Senate passes first rules on police body cameras
Published 10:03 am Friday, May 8, 2015
Should footage be available for public to view?
ST. PAUL — Minnesota’s Senate on Thursday passed a bill that sets the first regulations on body cameras, a move that a top House lawmaker said could stall a yearslong push for broader change to governing police surveillance technology.
Civil liberties advocates have fought against the body camera legislation, which they say negates the portable cameras’ primary purpose — giving the public an outlet to keep watch over police — by broadly restricting access to footage.
Sen. Ron Latz tacked that language into a bill that sets ground rules for license plate readers, small cameras on squad cars that suck up vehicle locations on the road and store them in a database that law enforcement can use to track down cars. That amendment passed on a 34-25 vote, and the full bill passed hours later Thursday.
Latz, a St. Louis Park Democrat, argued lawmakers need to act on body cameras this year as they’re deployed more frequently across Minnesota. It’s an effort to force the House, which has made little movement on body cameras this session, to get on board.
But Latz’ counterpart in the House said using the license plate reader bill — more than two years in the works — as leverage won’t work.
“I’m not going to let them shove body cameras down my throat as a threat,” Rep. Tony Cornish, R-Vernon Center said of the Senate legislation.
The Legislature has struggled to nail down agreement on license plate readers, largely due to disagreement over how long data can be stored on law-abiding residents.
Police want a 90-day window or longer, saying that makes for a powerful crime-solving tool. Privacy advocates have pushed to immediately toss out scans on cars that aren’t wanted or connected to an active investigation.
Lawmakers are also split between those two viewpoints, and the debate isn’t over. The Senate’s legislation set the window at 90 days, while House lawmakers have advanced a bill with a 30-day retention period even as some lawmakers are clamoring to bring that down to zero.
Latz’ body camera legislation will only widen that divide.

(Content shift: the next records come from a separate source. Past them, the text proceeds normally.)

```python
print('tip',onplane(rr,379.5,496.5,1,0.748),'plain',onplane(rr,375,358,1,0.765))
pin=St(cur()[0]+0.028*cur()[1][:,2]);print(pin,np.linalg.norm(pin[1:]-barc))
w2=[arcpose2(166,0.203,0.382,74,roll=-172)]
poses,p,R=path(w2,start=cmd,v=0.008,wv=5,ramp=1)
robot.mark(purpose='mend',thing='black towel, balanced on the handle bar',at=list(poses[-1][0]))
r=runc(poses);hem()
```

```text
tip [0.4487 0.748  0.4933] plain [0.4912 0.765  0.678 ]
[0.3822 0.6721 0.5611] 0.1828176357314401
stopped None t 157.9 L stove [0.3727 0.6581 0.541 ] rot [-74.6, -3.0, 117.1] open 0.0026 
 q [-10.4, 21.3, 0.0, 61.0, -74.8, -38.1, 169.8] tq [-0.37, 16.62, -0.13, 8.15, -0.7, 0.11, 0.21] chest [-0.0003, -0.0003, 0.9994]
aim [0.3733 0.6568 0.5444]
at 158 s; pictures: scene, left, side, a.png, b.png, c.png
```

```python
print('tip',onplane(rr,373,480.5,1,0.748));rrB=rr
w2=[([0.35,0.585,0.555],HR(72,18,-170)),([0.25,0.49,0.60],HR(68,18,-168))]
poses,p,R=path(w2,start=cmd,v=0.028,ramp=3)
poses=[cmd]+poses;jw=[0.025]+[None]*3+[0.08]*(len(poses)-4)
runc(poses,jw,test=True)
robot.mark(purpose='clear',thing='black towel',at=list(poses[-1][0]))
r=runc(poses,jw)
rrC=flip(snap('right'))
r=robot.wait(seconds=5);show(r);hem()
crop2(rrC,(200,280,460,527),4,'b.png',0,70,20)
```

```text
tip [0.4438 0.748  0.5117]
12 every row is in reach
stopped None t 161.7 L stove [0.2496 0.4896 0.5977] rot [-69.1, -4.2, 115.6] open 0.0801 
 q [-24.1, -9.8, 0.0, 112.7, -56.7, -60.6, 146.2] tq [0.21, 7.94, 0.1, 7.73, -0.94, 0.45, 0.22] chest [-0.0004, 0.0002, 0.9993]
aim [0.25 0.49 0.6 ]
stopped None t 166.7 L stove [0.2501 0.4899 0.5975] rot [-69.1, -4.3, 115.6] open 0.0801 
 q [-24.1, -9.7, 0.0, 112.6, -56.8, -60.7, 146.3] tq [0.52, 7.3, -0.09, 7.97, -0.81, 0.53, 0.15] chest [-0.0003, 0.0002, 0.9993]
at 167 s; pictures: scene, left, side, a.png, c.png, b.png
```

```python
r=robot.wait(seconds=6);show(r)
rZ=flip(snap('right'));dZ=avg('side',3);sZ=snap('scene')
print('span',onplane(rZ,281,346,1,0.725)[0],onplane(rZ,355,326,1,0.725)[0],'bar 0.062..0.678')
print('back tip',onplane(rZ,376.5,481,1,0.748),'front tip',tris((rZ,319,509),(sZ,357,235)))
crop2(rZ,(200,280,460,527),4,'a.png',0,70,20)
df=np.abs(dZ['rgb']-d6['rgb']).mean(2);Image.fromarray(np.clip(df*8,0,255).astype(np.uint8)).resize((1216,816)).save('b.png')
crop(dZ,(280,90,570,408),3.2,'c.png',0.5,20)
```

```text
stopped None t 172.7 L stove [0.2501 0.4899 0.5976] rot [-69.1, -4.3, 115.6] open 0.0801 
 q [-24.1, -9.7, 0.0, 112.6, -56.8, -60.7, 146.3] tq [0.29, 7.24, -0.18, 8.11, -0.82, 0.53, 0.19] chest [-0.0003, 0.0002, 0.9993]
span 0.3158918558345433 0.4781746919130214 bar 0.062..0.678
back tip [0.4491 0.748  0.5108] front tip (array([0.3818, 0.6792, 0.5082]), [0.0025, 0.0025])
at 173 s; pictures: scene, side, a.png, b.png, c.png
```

Latz said he tried to strike a balance in that debate. He urged lawmakers to support both law changes, warning that leaving license plate scans and body camera footage public could lead to a flood of sensitive videos on YouTube and unfettered access to lists of when and where any car was last spotted.
Proponents of body cameras cited the police shooting in Ferguson, Missouri, and other incidents in New York and Maryland, saying the technology would open a window into police activity that could help restore trust between law enforcement and their communities.
“This is something that we cannot ignore, we cannot step over,” said Sen. Terri Bonoff, DFL-Minnetonka.
But critics argue Latz’ bill would make body camera toothless. It sided too far with police, longtime privacy advocate Rich Neumeister said, by restricting access largely to subjects captured in the videos with the only major exception for incidents in public where an officer uses a weapon or force and causes a substantial injury.
“This is a cops’ bill,” Neumeister said. “It just cements the blue wall of silence.”